It wasn’t quite your typical basketball game Feb. 7 when the Harlem Ambassadors went head to head against the Central Texas All Starzz to benefit the Central Texas Starzz Youth Basketball program at the old Copperas Cove High School gym.

The antics began when the Ambassadors came out on the court and the team coach and the lead show person, “Lade” Majic Prophete, took a detour into the stands to drag a spectator out on the floor to dance.

“I felt like the king of the night being out there. That felt real good,” said Clarence Wray, a Harker Heights resident who attended the game with his wife, Lucille. “That was fantastic. This is good entertainment.”

His wife, who was busy laughing and recording video of her husband dancing, agreed.

“I’m having a wonderful time. This is my birthday present,” said Lucille Wray, whose birthday was the day before the game. “I thought it was fun (Clarence) being made a part of the show.”

And part of the show he was, as the game kept getting interrupted for Prophete to wave coyly and yell, “I’ll be done soon, Clarence! Wait for me!”

Charles Lyon, program director for the Central Texas Starzz, an Amateur Athletic Union program, said the game is intended to be a fundraiser to help the fourth- to 12th-grade basketball teams travel for games.

“The chamber of commerce brought (the Harlem Ambassadors) out about five years ago, so we thought maybe we could bring them out,” Lyon said. “This is now our third year doing this.”

The All Starzz, while not bad players, weren’t quite a match for the Ambassadors, ending the first half of the game at 15-49. And while none of the All Starzz had much of a clue what they would be doing during the game, they managed to go with the flow of the performance as if they had practiced.

Which they hadn’t, since most of the players were friends of friends who just came out to have fun and had never played with their teammates before, said Jasmin Lyons, one of the Central Texas Starzz program directors.

“We don’t have an adult team, so we just got some of our friends together and they called their friends,” she said. “We had no clue what we were going to be doing out there, so we just ad-libbed.”

One of those incidents of going with the flow occurred during a “deliberate foul” by Prophete, who brought down one of the All Starzz with karate moves. Pretty soon, everyone was “Kung-fu Fighting” while Prophete hid in the stands to keep the referees from calling the foul on her.

At the beginning of the second half, the Ambassadors declared the score “a little lopsided” and let the All Starzz score 5 points for every basket they made. Even with the advantage, the Ambassadors still took the game 67-47.

football, dance-off

Of course, that was after the Ambassadors got tired of playing basketball and wanted to play football instead. Which, of course, ended up in an impromptu dance-off instead. The dance-off might have been a bad call, though, since the All Starzz barely managed to break even.

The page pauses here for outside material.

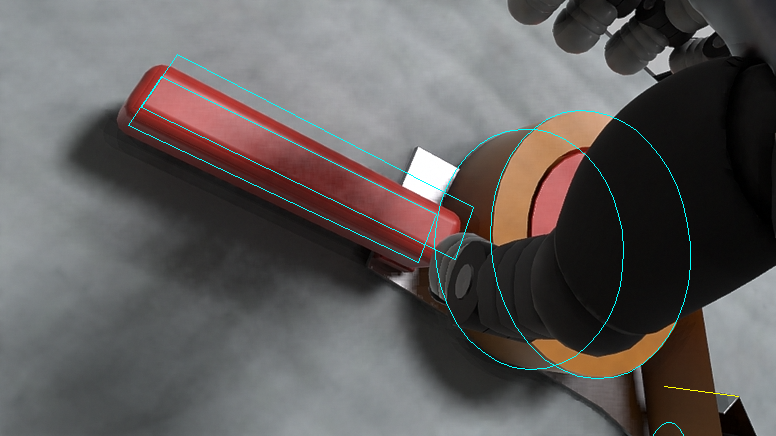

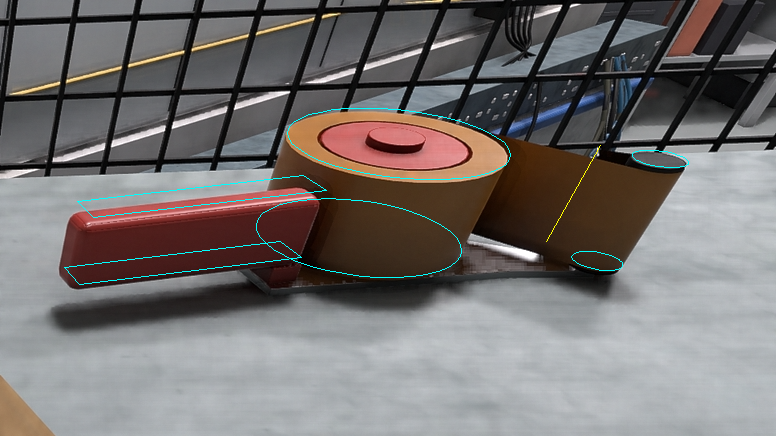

“It was really fun. I enjoyed myself and really want to come again,” said 12-year-old Jacobi Lavell Thompson, a seventh-grader at Cove Charter Academy. “It wasn’t really a basketball game, with people pantsing other people and everyone dancing, but I enjoyed myself a lot. It was very entertaining.”

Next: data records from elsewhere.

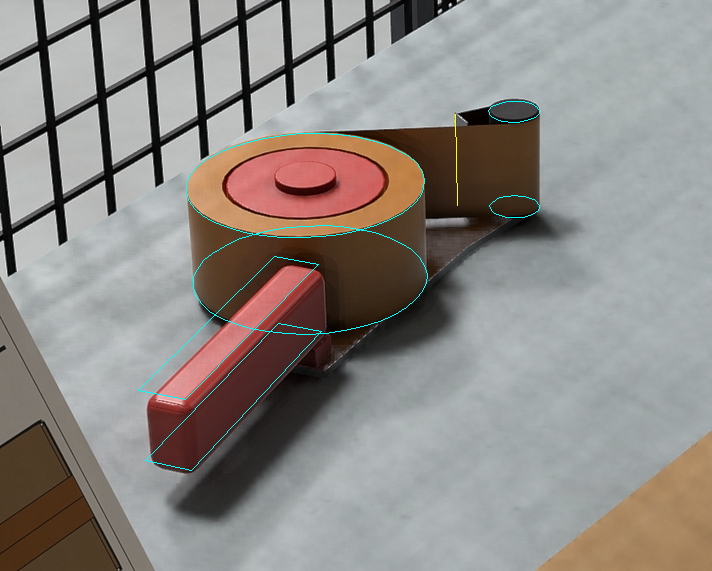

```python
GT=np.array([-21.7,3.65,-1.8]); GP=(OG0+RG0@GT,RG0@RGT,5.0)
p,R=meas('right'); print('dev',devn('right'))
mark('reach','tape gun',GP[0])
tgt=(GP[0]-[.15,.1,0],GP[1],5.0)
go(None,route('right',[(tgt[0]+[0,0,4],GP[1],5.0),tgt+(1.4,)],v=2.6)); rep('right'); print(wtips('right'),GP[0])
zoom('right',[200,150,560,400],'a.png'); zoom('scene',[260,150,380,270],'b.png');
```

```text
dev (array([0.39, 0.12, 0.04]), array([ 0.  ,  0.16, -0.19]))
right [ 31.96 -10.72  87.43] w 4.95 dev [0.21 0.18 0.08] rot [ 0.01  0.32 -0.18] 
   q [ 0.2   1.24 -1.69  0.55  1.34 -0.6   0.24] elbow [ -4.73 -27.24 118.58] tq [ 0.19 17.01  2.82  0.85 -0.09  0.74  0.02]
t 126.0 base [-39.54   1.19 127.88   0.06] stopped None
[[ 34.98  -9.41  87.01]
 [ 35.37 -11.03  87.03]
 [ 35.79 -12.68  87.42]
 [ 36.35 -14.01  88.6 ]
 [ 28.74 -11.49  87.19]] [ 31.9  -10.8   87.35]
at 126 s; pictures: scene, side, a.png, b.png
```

The Ambassadors were formed in 1998. To be on the team, players must commit to staying drug-free and pursue a college degree, a message the team promotes everywhere they go, said Prophete, who holds a master’s degree in psychology and counseling and is working on her doctorate in theology.

“It’s a lot of late nights, staying up until 3 in the morning,” Prophete said. “My supporting cast is phenomenal — they come in every day, they work hard, they go down late and they work on things on their own. I don’t have to ‘parent’ them. I just give them the message and they go to work and allow me to do the work that I need to do.”

dale moss

Prophete is in her 17th season with the Ambassadors, which was the brain child of her friend Dale Moss, she said.

“I had been playing on another team before, and I found myself being a closet Christian, looking the other way. God convicted me of it. I had an idea to bring a team together, and (Moss) and I had a conversation about it. Moss put together the company and the team and the rest, as they say, is history,” she said.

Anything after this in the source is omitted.